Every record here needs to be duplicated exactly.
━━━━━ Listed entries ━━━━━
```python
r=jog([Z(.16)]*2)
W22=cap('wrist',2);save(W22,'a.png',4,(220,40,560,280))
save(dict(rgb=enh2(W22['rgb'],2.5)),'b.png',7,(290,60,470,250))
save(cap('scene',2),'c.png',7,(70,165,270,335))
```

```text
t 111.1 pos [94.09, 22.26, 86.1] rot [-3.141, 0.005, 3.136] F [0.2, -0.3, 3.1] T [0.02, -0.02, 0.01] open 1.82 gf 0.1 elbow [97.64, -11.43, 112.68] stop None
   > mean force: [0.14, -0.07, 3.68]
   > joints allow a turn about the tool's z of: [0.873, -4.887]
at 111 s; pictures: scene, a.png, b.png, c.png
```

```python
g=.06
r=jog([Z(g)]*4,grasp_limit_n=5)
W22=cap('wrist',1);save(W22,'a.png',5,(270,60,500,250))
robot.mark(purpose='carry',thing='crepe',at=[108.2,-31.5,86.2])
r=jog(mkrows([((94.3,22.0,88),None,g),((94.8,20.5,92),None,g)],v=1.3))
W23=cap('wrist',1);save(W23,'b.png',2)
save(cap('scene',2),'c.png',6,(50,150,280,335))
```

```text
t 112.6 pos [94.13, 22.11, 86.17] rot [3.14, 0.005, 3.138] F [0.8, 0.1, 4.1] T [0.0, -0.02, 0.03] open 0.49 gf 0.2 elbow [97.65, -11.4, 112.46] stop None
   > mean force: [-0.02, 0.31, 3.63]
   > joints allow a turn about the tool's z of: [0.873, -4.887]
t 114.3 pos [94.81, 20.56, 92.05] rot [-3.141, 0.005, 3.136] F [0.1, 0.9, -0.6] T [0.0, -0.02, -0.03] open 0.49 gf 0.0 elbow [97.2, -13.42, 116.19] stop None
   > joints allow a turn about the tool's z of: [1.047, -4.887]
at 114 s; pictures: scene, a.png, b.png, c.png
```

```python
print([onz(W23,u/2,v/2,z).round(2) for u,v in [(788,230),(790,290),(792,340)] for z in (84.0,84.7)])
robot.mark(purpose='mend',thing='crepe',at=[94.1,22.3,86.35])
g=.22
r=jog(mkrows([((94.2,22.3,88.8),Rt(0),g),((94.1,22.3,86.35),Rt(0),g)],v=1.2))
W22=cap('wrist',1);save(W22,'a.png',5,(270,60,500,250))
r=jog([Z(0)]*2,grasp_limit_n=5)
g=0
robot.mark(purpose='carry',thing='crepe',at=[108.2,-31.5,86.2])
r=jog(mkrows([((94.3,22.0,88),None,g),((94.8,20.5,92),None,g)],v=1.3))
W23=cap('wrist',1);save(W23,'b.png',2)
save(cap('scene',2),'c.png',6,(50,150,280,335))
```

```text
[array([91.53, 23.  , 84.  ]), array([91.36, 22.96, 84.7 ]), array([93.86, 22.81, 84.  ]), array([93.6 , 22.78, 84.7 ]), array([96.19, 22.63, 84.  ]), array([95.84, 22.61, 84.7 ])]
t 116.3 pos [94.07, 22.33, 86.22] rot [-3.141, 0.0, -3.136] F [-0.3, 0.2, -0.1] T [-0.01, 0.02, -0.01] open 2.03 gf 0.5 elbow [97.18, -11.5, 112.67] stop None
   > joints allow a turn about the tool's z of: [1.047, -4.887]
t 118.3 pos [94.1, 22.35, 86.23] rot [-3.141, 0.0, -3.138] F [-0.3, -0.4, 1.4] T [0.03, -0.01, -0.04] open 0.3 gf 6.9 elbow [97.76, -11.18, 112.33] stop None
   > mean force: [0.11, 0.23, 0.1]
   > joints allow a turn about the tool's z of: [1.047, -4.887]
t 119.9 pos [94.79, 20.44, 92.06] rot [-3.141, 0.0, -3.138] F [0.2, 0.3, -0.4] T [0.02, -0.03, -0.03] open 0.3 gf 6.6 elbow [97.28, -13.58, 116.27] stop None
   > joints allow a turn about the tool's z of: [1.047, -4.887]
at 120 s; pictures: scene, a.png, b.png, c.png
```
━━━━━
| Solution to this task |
```python
r=jog([Z(.16)]*2)
W22=cap('wrist',2);save(W22,'a.png',4,(220,40,560,280))
save(dict(rgb=enh2(W22['rgb'],2.5)),'b.png',7,(290,60,470,250))
save(cap('scene',2),'c.png',7,(70,165,270,335))
```

```text
t 111.1 pos [94.09, 22.26, 86.1] rot [-3.141, 0.005, 3.136] F [0.2, -0.3, 3.1] T [0.02, -0.02, 0.01] open 1.82 gf 0.1 elbow [97.64, -11.43, 112.68] stop None
   > mean force: [0.14, -0.07, 3.68]
   > joints allow a turn about the tool's z of: [0.873, -4.887]
at 111 s; pictures: scene, a.png, b.png, c.png
```

```python
g=.06
r=jog([Z(g)]*4,grasp_limit_n=5)
W22=cap('wrist',1);save(W22,'a.png',5,(270,60,500,250))
robot.mark(purpose='carry',thing='crepe',at=[108.2,-31.5,86.2])
r=jog(mkrows([((94.3,22.0,88),None,g),((94.8,20.5,92),None,g)],v=1.3))
W23=cap('wrist',1);save(W23,'b.png',2)
save(cap('scene',2),'c.png',6,(50,150,280,335))
```

```text
t 112.6 pos [94.13, 22.11, 86.17] rot [3.14, 0.005, 3.138] F [0.8, 0.1, 4.1] T [0.0, -0.02, 0.03] open 0.49 gf 0.2 elbow [97.65, -11.4, 112.46] stop None
   > mean force: [-0.02, 0.31, 3.63]
   > joints allow a turn about the tool's z of: [0.873, -4.887]
t 114.3 pos [94.81, 20.56, 92.05] rot [-3.141, 0.005, 3.136] F [0.1, 0.9, -0.6] T [0.0, -0.02, -0.03] open 0.49 gf 0.0 elbow [97.2, -13.42, 116.19] stop None
   > joints allow a turn about the tool's z of: [1.047, -4.887]
at 114 s; pictures: scene, a.png, b.png, c.png
```

```python
print([onz(W23,u/2,v/2,z).round(2) for u,v in [(788,230),(790,290),(792,340)] for z in (84.0,84.7)])
robot.mark(purpose='mend',thing='crepe',at=[94.1,22.3,86.35])
g=.22
r=jog(mkrows([((94.2,22.3,88.8),Rt(0),g),((94.1,22.3,86.35),Rt(0),g)],v=1.2))
W22=cap('wrist',1);save(W22,'a.png',5,(270,60,500,250))
r=jog([Z(0)]*2,grasp_limit_n=5)
g=0
robot.mark(purpose='carry',thing='crepe',at=[108.2,-31.5,86.2])
r=jog(mkrows([((94.3,22.0,88),None,g),((94.8,20.5,92),None,g)],v=1.3))
W23=cap('wrist',1);save(W23,'b.png',2)
save(cap('scene',2),'c.png',6,(50,150,280,335))
```

```text
[array([91.53, 23.  , 84.  ]), array([91.36, 22.96, 84.7 ]), array([93.86, 22.81, 84.  ]), array([93.6 , 22.78, 84.7 ]), array([96.19, 22.63, 84.  ]), array([95.84, 22.61, 84.7 ])]
t 116.3 pos [94.07, 22.33, 86.22] rot [-3.141, 0.0, -3.136] F [-0.3, 0.2, -0.1] T [-0.01, 0.02, -0.01] open 2.03 gf 0.5 elbow [97.18, -11.5, 112.67] stop None
   > joints allow a turn about the tool's z of: [1.047, -4.887]
t 118.3 pos [94.1, 22.35, 86.23] rot [-3.141, 0.0, -3.138] F [-0.3, -0.4, 1.4] T [0.03, -0.01, -0.04] open 0.3 gf 6.9 elbow [97.76, -11.18, 112.33] stop None
   > mean force: [0.11, 0.23, 0.1]
   > joints allow a turn about the tool's z of: [1.047, -4.887]
t 119.9 pos [94.79, 20.44, 92.06] rot [-3.141, 0.0, -3.138] F [0.2, 0.3, -0.4] T [0.02, -0.03, -0.03] open 0.3 gf 6.6 elbow [97.28, -13.58, 116.27] stop None
   > joints allow a turn about the tool's z of: [1.047, -4.887]
at 120 s; pictures: scene, a.png, b.png, c.png
```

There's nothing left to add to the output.